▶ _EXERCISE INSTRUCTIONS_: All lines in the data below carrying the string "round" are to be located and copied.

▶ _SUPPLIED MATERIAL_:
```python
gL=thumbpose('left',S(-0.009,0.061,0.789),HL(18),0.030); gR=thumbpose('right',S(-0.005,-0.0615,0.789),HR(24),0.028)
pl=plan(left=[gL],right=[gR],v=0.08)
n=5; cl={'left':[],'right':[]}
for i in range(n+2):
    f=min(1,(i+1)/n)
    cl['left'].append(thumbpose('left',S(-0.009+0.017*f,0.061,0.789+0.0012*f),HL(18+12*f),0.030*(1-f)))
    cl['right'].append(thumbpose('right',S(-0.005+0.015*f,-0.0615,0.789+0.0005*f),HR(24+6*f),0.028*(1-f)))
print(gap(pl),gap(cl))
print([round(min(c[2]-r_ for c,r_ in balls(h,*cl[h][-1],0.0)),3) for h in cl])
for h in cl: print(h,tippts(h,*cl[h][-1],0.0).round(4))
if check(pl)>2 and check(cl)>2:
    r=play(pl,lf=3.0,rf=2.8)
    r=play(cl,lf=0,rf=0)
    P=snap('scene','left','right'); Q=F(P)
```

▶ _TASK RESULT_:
print([round(min(c[2]-r_ for c,r_ in balls(h,*cl[h][-1],0.0)),3) for h in cl])
for h in cl: print(h,tippts(h,*cl[h][-1],0.0).round(4))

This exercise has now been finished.